Отец замолчал, словно увидел за окном тот горизонт и огни какого-то далёкого, словно в сновидении,
— Если бы в тот день я пошёл в школу, Лео, сегодня я не был бы тем, кто я есть. Ответы, какие нужны были мне, я получил именно в тот день, когда пропустил занятия. В тот день, когда впервые в жизни даже ценой наказания искал то, что мне нужно…
Не знаю, превратился ли мой отец в Альбуса Дамблдора [30] или в доктора Хауса [31] , только он прекрасно понял, каково мне сейчас. Я с трудом в это верю. Он уже поразил меня однажды, когда рассказал о своём знакомстве с мамой, — но такого я просто не ожидал от него. В сущности, я ведь знаю его уже шестнадцать лет, но на самом деле плохо представляю, что он за человек, и почти ничего не ведаю из того, что действительно важно. Хочу ответить, но понимаю, как это получится глупо, а отец тем временем продолжает:
30
Альбуса Дамблдора
31
Доктор Хаус — главный герой одноимённого американского сериала, гениальный врач-диагност.
— Не знаю, почему ты сегодня пропустил школу, и за это заслуживаешь наказания, потому что должен отвечать за свои поступки. Не знаю и не хочу знать. Я доверяю тебе.
Мир определённо переворачивается. Можно думать, отец начнёт сейчас вертеться в другую сторону, Гомер Симпсон станет образцовым мужем, а «Интер» — чемпионом. Мой отец говорит невероятные вещи. Словно в каком-нибудь фильме. Говорит именно то, в чём я так нуждаюсь. Спрашиваю себя, почему он не сделал этого раньше. И, ещё не успев даже задать вопрос, получаю ответ:
— Понимаю теперь, что ты рискуешь остаться на второй год ради того, что тебе дорого, и уверен: это не какие-ни-будь глупости.
Молчу и думаю про себя: неужели достаточно всего лишь пропустить один день занятий, чтобы твоя жизнь из чёрнобелой превратилась в цветную. Сначала Беатриче, теперь папа. Единственное, что мне пришло в голову, это спросить:
— И как же тебя наказали тогда?
Отец оборачивается ко мне с иронической улыбкой:
— Поговорим и об этом. Знаю два-три способа, которым научу, чтобы избежать некоторых ошибок начинающих.
Улыбаюсь в ответ. И это не простая улыбка: так улыбаются друг другу мужчины. Он уже в дверях, когда решаюсь окликнуть его:
— Папа!
Он просовывает в дверь голову, словно улитка, выглядывающая из своей раковины.
— Мне хотелось бы только навещать иногда Беатриче. Сегодня я был у неё.

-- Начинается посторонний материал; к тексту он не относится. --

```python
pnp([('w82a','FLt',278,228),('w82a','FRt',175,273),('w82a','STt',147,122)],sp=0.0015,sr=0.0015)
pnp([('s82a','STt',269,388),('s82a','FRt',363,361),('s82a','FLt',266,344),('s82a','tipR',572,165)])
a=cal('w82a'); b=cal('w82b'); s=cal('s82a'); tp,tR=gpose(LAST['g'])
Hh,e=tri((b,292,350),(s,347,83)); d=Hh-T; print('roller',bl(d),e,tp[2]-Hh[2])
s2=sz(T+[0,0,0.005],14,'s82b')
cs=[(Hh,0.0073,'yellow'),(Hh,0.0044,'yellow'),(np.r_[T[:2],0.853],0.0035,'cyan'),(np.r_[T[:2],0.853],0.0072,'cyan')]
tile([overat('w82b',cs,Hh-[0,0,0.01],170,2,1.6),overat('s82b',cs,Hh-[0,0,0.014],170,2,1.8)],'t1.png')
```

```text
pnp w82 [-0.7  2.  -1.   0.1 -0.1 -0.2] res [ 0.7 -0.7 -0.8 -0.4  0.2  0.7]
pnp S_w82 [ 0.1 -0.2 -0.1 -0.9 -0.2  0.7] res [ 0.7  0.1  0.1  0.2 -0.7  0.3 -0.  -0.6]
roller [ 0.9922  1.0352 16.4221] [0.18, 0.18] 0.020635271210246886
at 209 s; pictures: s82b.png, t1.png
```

Отец некоторое время молчит, размышляя, и я уже готов услышать: об этом не может быть и речи. Он смотрит в пол, а потом переводит взгляд на меня:
— Хорошо. Договорились. Но только к ней. Иначе…
Прерываю его:
— …превратишь меня в пыль моей тени, знаю, знаю…
Улыбаюсь и добавляю:
— А мама?
— Я поговорю с ней.
Дверь уже закрылась, когда он сказал это.
— Спасибо, папа.
Дважды повторяю эти слова. Лежу на кровати и смотрю на белый потолок, который превращается в звёздное небо. Сердце бьётся сильнее, и я с волнением думаю о том, что впервые после наказания не испытываю ненависти к своим родителям и к себе самому. А пыль моей тени — это звёздная пыль.